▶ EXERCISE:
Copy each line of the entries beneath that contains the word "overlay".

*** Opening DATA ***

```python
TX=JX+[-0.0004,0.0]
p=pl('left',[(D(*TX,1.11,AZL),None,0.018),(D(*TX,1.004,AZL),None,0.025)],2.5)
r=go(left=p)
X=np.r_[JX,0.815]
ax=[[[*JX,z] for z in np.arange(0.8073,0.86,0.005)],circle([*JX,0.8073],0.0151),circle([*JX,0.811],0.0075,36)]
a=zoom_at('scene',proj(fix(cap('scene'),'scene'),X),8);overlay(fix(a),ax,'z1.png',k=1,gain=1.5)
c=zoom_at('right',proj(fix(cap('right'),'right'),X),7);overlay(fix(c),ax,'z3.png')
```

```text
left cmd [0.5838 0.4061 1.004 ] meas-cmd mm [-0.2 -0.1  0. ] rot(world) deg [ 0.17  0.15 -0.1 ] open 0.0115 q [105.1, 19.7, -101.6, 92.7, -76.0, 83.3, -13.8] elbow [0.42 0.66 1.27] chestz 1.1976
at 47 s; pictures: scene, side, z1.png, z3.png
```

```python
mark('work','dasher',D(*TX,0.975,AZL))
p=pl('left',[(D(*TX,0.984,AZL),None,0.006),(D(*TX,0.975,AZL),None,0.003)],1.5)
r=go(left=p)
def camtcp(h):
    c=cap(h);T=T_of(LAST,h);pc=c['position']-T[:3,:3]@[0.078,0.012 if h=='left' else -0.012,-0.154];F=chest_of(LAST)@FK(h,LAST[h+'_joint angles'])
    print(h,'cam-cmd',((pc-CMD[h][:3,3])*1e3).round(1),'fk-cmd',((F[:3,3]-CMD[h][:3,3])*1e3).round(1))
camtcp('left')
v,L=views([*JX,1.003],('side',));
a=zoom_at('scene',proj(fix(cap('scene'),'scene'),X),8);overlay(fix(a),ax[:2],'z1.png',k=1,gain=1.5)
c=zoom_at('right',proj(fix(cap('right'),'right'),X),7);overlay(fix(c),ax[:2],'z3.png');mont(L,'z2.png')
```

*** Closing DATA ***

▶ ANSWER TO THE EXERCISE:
a=zoom_at('scene',proj(fix(cap('scene'),'scene'),X),8);overlay(fix(a),ax,'z1.png',k=1,gain=1.5)
c=zoom_at('right',proj(fix(cap('right'),'right'),X),7);overlay(fix(c),ax,'z3.png')
a=zoom_at('scene',proj(fix(cap('scene'),'scene'),X),8);overlay(fix(a),ax[:2],'z1.png',k=1,gain=1.5)
c=zoom_at('right',proj(fix(cap('right'),'right'),X),7);overlay(fix(c),ax[:2],'z3.png');mont(L,'z2.png')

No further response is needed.